4. Hire for agency and taste, not pedigree.
Replit CEO Amjad said their background doesn’t matter that much. Agency and genuine taste are what stand out. Since manufacturing is now much easier due to AI, hire people with an entrepreneurial spirit.
5. Make AI-native or don’t bother.
Ashton Kutcher, actor and GP at Sound Ventures, was on stage with Warp CEO Aayush Sharma to discuss the pace of change. AI-native companies can build faster and scale more easily than legacy companies burdened with headcount and legacy systems. Fin.ai CEO Eoghan McCabe had a similar view when interviewed by Kleiner GP Ilya Fushman.
This has important implications for investors. It’s hard to get excited about large, publicly listed SaaS companies, even when valuations are more attractive. It may take years for them to clean their house, by which time AI-native companies will have taken advantage of them. Please be careful with value stocks, because structurally, their terminal values have changed.
Sadly, it’s hard to get excited about Any Private company that is not AI-native. I have portfolio companies in some venture funds that are growing well, but I don’t feel any enthusiasm for them. AI-native companies are growing very fast, and I suspect other investors feel the same way. Times have changed.

6. International builders are riding the AI wave.
At poker and networking events in San Francisco, I have noticed that the majority of attendees are expats and technically oriented employees. The same thing was echoed at the Startup Grind conference, but they’re founders.
These are founders who naturally hire people like themselves, and if these are the “best and brightest,” it’s no surprise that top universities consistently accept a large share of international students: about 38% at Columbia, 24% at Stanford, and 18% at Berkeley. We have to accept this trend.
If you’re American and want to compete effectively, you have to be an American idiot with maximum patience. Otherwise, you have no chance. The smartest and hungriest people from around the world are coming to the SF Bay Area to build.
7. Most people haven’t invested enough in AI.
I thought it was aggressive to allocate up to 20% of our investable capital to private AI companies. Looking back, I should have instead invested 60% in private AI and 40% in S&P 500 and public companies. i just not fast enough. Again, this goes back to how FIRE reduces the profit motivation.

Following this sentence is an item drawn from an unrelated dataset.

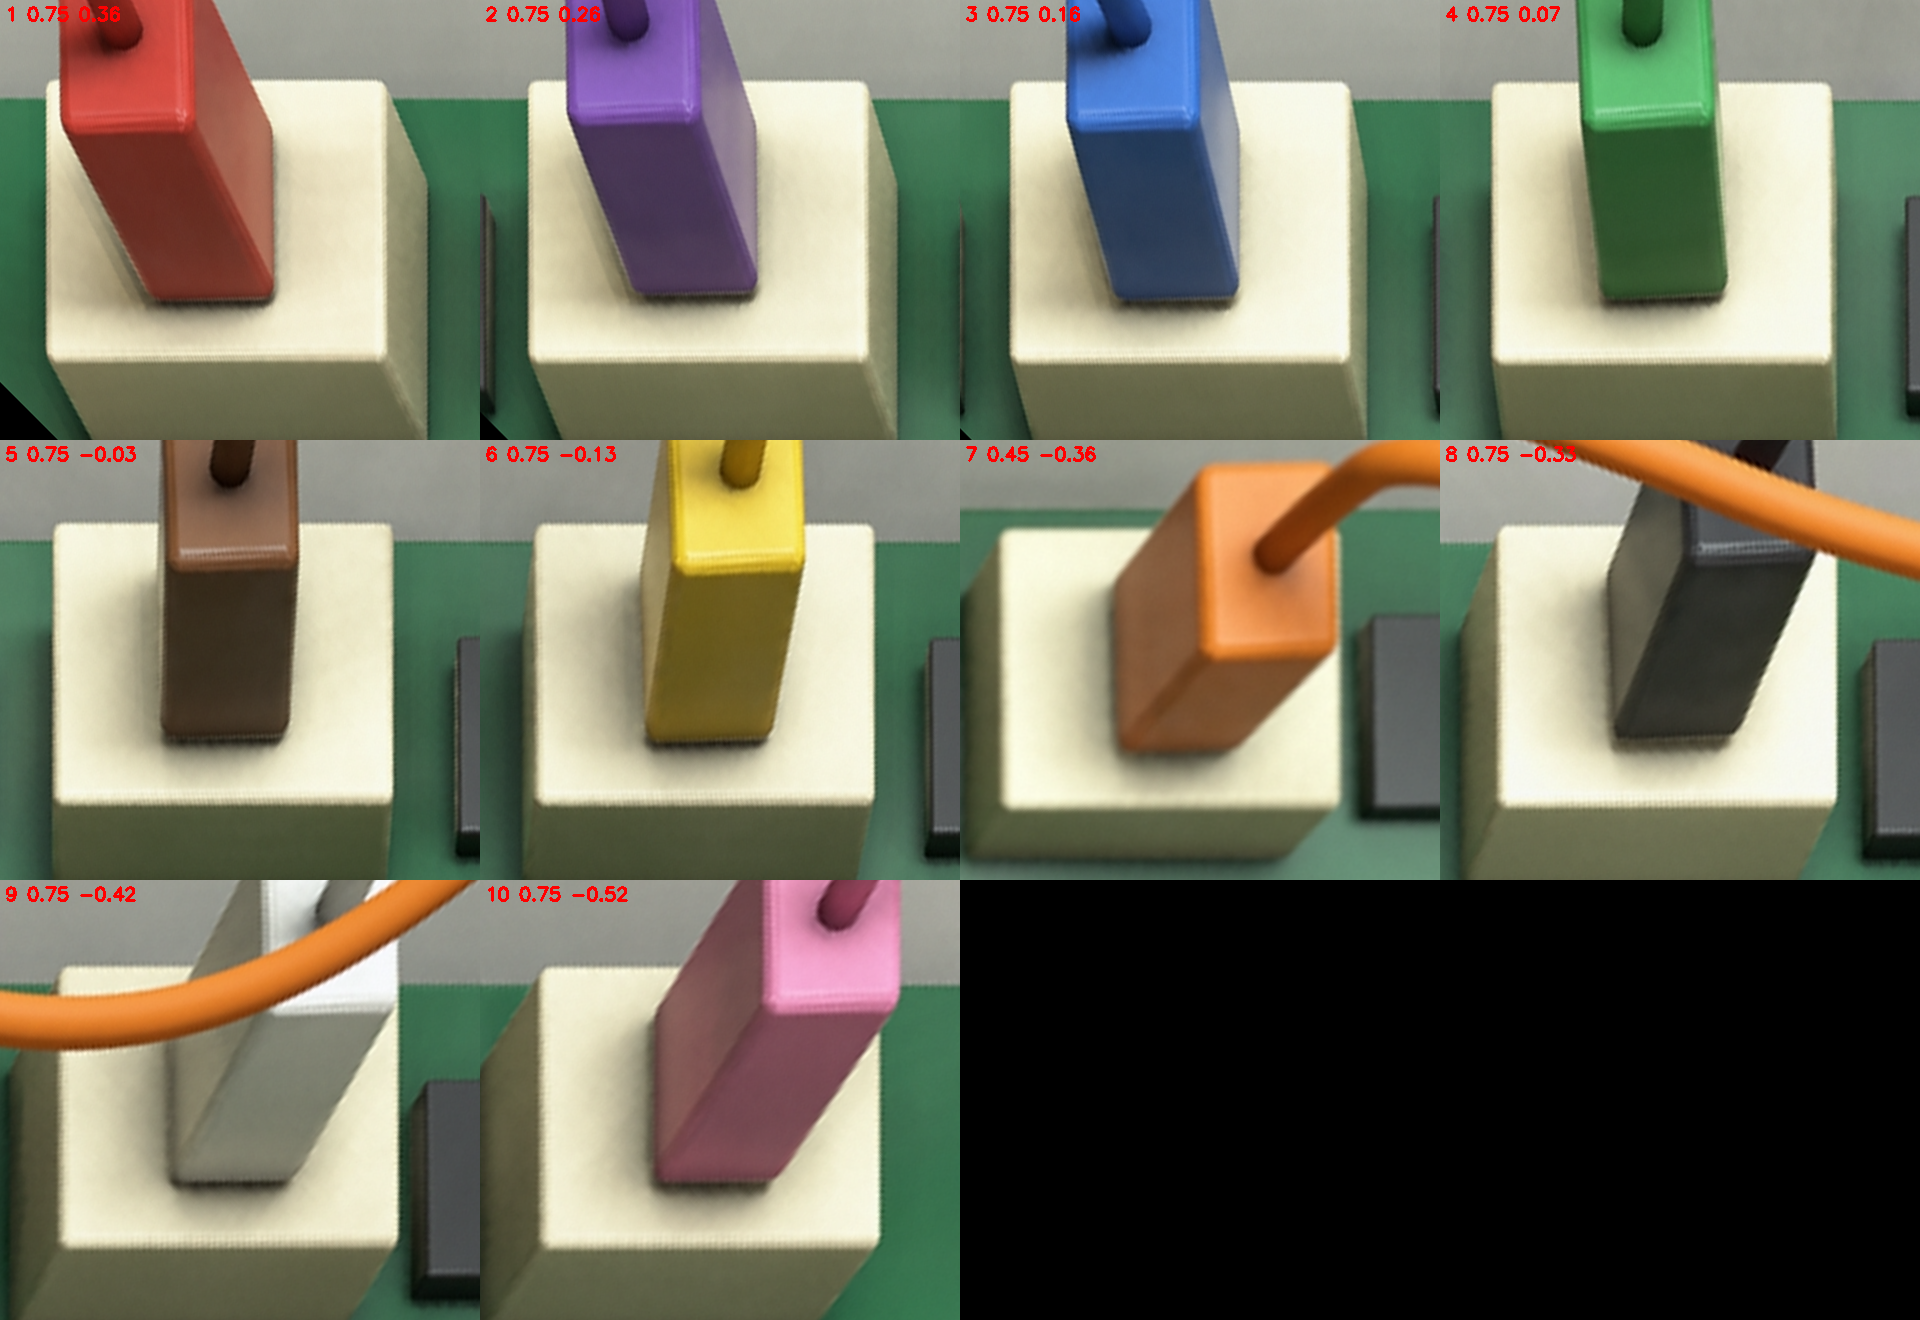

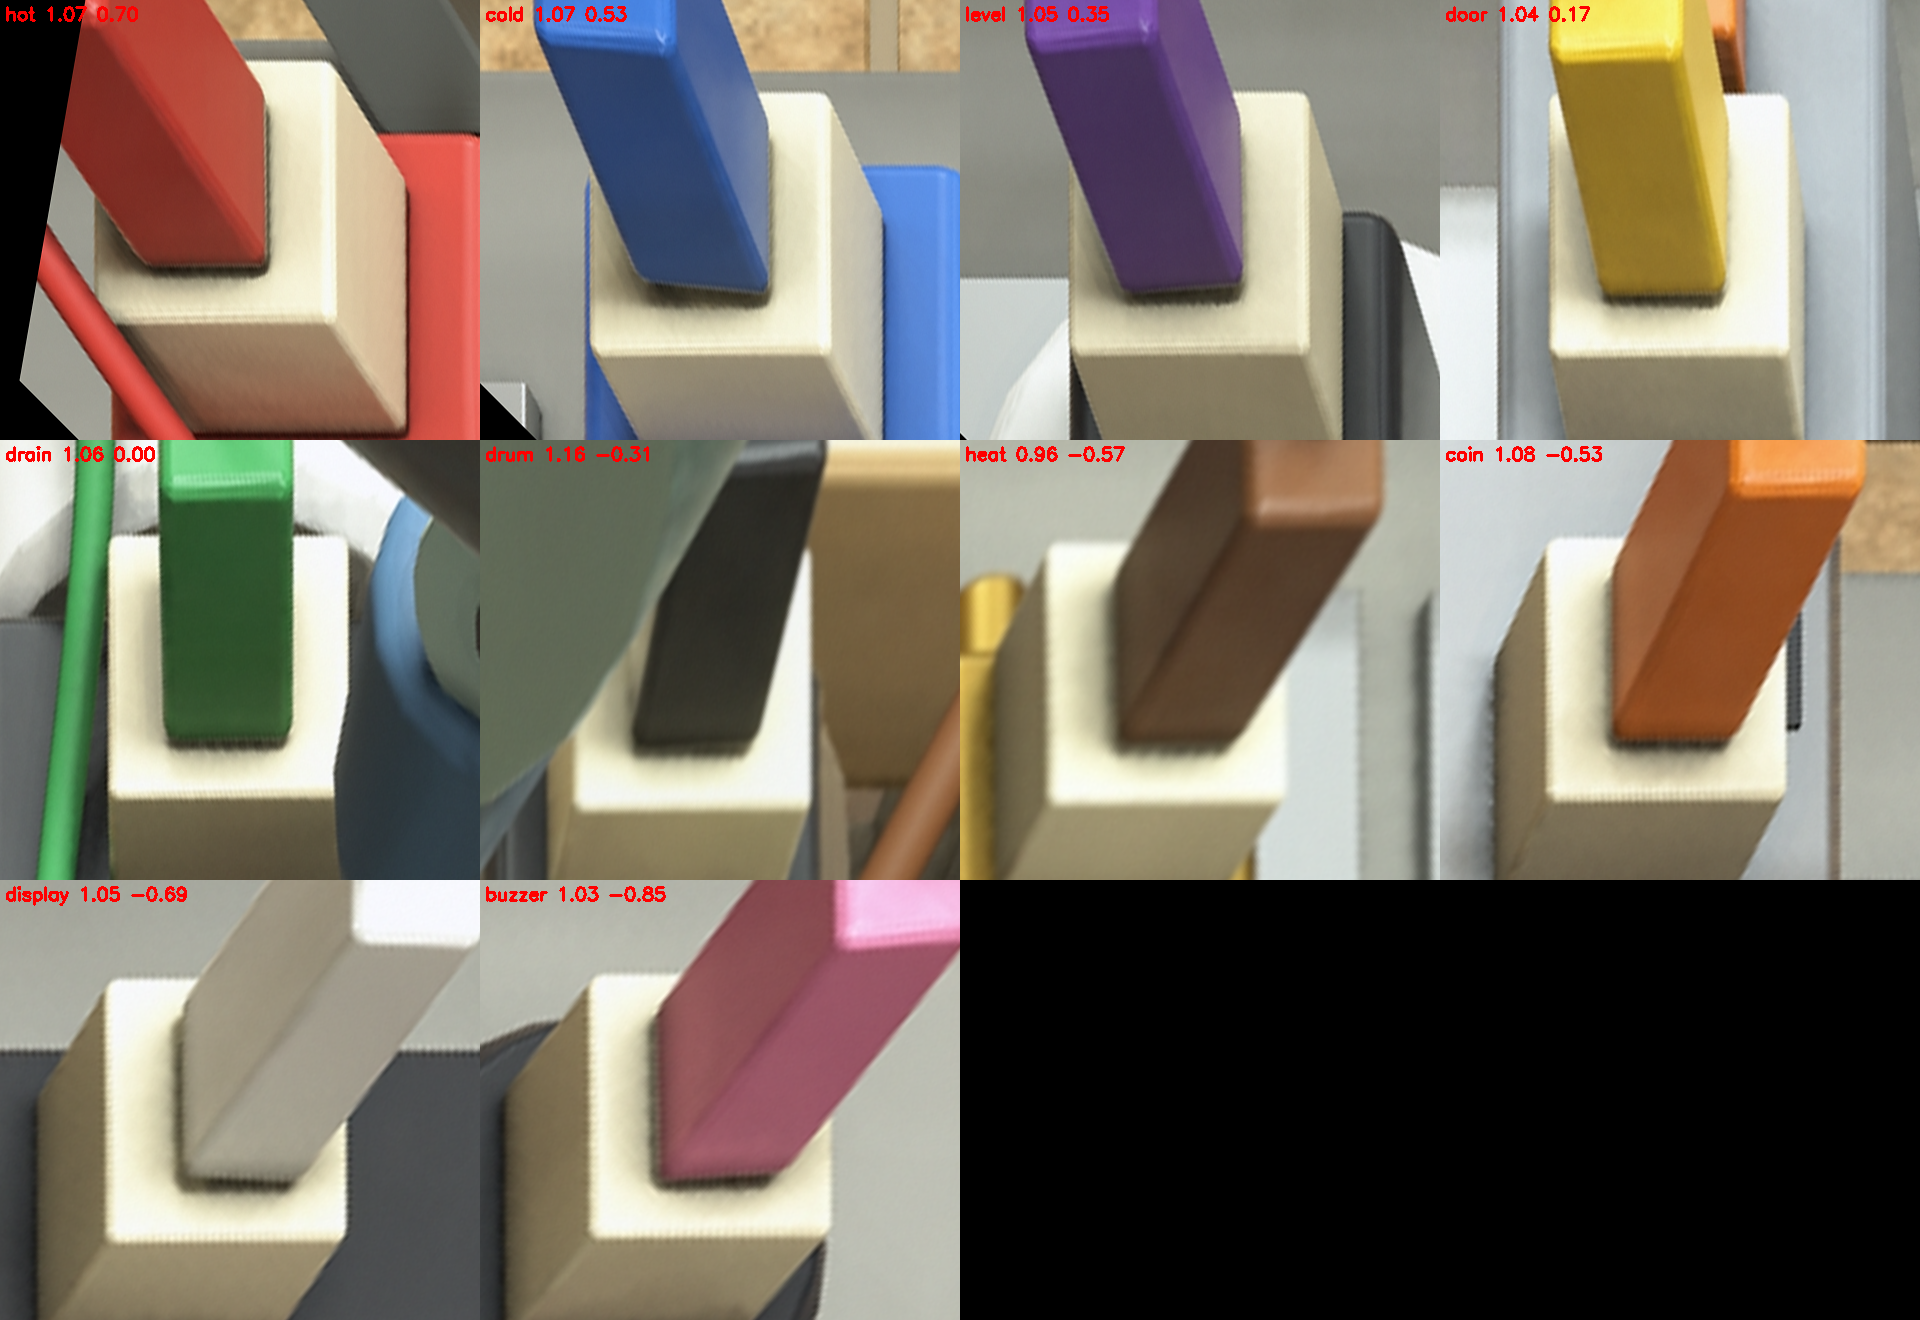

And to be fair, private AI companies are hard to get access to. To join a round or find the right venture fund with the right focus, you need to know someone. Then once you put up the capital, you can’t go back and put up even more capital if you see that the GPs are investing in great companies.
I discovered and invested in Fundrise’s venture product in 2023, even though I have been their partner since 2015. But like any investment that performs well, you always wish you had invested more.
Today’s founders are truly inspiring
It’s inspiring to see founders full of energy, willing to work 10+ hours a day, seven days a week. I worked 60+ hours a week for 13 years and was exhausted.
Now I spend about 12 to 15 hours a week on Financial Samurai, which is like a walk in the park in comparison. But I know that the relationship between hard work and reward is real. It’s strange to hear young people working only 40 hours a week or less complaining that they can’t get ahead, while these smart startup people work 80 hours a week.
The total addressable market for AI is the entire US labor force, valued in the trillions. We don’t know which companies will win, but the ecosystem will continue to grow, which is why real estate is a fundamental way for AI to develop.
I’m now an AI maximalist, thanks in part to meeting the people who are building the future. I plan to invest more aggressively going forward, at least for the sake of my children. Because if I don’t invest for them, no one will.
Readers, are there any other AI maximalists? Do you think the SF Bay Area is living in an AI bubble? Or do you think the rest of the world is living in an AI bubble, unprepared for what’s to come?